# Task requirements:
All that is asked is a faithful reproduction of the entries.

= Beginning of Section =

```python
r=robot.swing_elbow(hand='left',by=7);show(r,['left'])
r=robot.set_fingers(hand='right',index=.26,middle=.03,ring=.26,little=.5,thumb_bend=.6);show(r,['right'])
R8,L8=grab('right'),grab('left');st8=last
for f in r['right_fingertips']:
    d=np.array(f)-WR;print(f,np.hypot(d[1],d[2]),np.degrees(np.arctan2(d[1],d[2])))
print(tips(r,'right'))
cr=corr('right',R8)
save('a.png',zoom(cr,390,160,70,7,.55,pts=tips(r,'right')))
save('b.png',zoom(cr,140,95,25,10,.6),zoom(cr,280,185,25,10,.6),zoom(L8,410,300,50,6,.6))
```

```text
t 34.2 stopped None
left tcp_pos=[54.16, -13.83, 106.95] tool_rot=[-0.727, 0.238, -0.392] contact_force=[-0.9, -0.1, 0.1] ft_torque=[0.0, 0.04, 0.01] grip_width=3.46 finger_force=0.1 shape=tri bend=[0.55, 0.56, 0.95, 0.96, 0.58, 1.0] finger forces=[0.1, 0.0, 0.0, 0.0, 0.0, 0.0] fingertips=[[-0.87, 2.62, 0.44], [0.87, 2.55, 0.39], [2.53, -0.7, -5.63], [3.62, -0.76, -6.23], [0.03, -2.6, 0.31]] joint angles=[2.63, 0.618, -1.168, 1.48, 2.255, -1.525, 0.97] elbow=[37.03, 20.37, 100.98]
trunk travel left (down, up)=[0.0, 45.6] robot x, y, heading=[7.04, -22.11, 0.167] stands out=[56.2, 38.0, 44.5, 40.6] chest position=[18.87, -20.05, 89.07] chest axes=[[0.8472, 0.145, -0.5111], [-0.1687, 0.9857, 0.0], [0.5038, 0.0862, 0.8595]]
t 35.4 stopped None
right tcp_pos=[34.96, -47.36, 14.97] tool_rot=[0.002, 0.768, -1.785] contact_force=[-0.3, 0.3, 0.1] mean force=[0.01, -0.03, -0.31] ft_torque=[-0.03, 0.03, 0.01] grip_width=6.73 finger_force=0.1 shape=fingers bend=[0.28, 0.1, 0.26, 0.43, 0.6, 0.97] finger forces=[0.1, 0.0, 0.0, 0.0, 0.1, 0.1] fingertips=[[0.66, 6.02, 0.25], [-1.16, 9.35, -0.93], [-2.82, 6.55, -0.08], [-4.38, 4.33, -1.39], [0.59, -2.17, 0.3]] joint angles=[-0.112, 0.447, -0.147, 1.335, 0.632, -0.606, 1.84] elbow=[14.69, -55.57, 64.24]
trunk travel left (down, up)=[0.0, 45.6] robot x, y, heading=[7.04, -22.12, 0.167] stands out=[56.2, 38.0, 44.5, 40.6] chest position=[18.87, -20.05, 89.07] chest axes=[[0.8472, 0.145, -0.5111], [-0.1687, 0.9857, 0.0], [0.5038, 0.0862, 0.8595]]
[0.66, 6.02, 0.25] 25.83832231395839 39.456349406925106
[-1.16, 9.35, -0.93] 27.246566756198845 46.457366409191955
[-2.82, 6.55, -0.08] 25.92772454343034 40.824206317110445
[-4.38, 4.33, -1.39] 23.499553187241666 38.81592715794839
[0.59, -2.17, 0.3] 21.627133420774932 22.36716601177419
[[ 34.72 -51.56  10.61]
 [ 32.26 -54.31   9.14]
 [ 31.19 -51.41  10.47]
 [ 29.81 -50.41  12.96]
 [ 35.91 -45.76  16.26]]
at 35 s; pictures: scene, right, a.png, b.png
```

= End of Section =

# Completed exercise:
```python
r=robot.swing_elbow(hand='left',by=7);show(r,['left'])
r=robot.set_fingers(hand='right',index=.26,middle=.03,ring=.26,little=.5,thumb_bend=.6);show(r,['right'])
R8,L8=grab('right'),grab('left');st8=last
for f in r['right_fingertips']:
    d=np.array(f)-WR;print(f,np.hypot(d[1],d[2]),np.degrees(np.arctan2(d[1],d[2])))
print(tips(r,'right'))
cr=corr('right',R8)
save('a.png',zoom(cr,390,160,70,7,.55,pts=tips(r,'right')))
save('b.png',zoom(cr,140,95,25,10,.6),zoom(cr,280,185,25,10,.6),zoom(L8,410,300,50,6,.6))
```

```text
t 34.2 stopped None
left tcp_pos=[54.16, -13.83, 106.95] tool_rot=[-0.727, 0.238, -0.392] contact_force=[-0.9, -0.1, 0.1] ft_torque=[0.0, 0.04, 0.01] grip_width=3.46 finger_force=0.1 shape=tri bend=[0.55, 0.56, 0.95, 0.96, 0.58, 1.0] finger forces=[0.1, 0.0, 0.0, 0.0, 0.0, 0.0] fingertips=[[-0.87, 2.62, 0.44], [0.87, 2.55, 0.39], [2.53, -0.7, -5.63], [3.62, -0.76, -6.23], [0.03, -2.6, 0.31]] joint angles=[2.63, 0.618, -1.168, 1.48, 2.255, -1.525, 0.97] elbow=[37.03, 20.37, 100.98]
trunk travel left (down, up)=[0.0, 45.6] robot x, y, heading=[7.04, -22.11, 0.167] stands out=[56.2, 38.0, 44.5, 40.6] chest position=[18.87, -20.05, 89.07] chest axes=[[0.8472, 0.145, -0.5111], [-0.1687, 0.9857, 0.0], [0.5038, 0.0862, 0.8595]]
t 35.4 stopped None
right tcp_pos=[34.96, -47.36, 14.97] tool_rot=[0.002, 0.768, -1.785] contact_force=[-0.3, 0.3, 0.1] mean force=[0.01, -0.03, -0.31] ft_torque=[-0.03, 0.03, 0.01] grip_width=6.73 finger_force=0.1 shape=fingers bend=[0.28, 0.1, 0.26, 0.43, 0.6, 0.97] finger forces=[0.1, 0.0, 0.0, 0.0, 0.1, 0.1] fingertips=[[0.66, 6.02, 0.25], [-1.16, 9.35, -0.93], [-2.82, 6.55, -0.08], [-4.38, 4.33, -1.39], [0.59, -2.17, 0.3]] joint angles=[-0.112, 0.447, -0.147, 1.335, 0.632, -0.606, 1.84] elbow=[14.69, -55.57, 64.24]
trunk travel left (down, up)=[0.0, 45.6] robot x, y, heading=[7.04, -22.12, 0.167] stands out=[56.2, 38.0, 44.5, 40.6] chest position=[18.87, -20.05, 89.07] chest axes=[[0.8472, 0.145, -0.5111], [-0.1687, 0.9857, 0.0], [0.5038, 0.0862, 0.8595]]
[0.66, 6.02, 0.25] 25.83832231395839 39.456349406925106
[-1.16, 9.35, -0.93] 27.246566756198845 46.457366409191955
[-2.82, 6.55, -0.08] 25.92772454343034 40.824206317110445
[-4.38, 4.33, -1.39] 23.499553187241666 38.81592715794839
[0.59, -2.17, 0.3] 21.627133420774932 22.36716601177419
[[ 34.72 -51.56  10.61]
 [ 32.26 -54.31   9.14]
 [ 31.19 -51.41  10.47]
 [ 29.81 -50.41  12.96]
 [ 35.91 -45.76  16.26]]
at 35 s; pictures: scene, right, a.png, b.png
```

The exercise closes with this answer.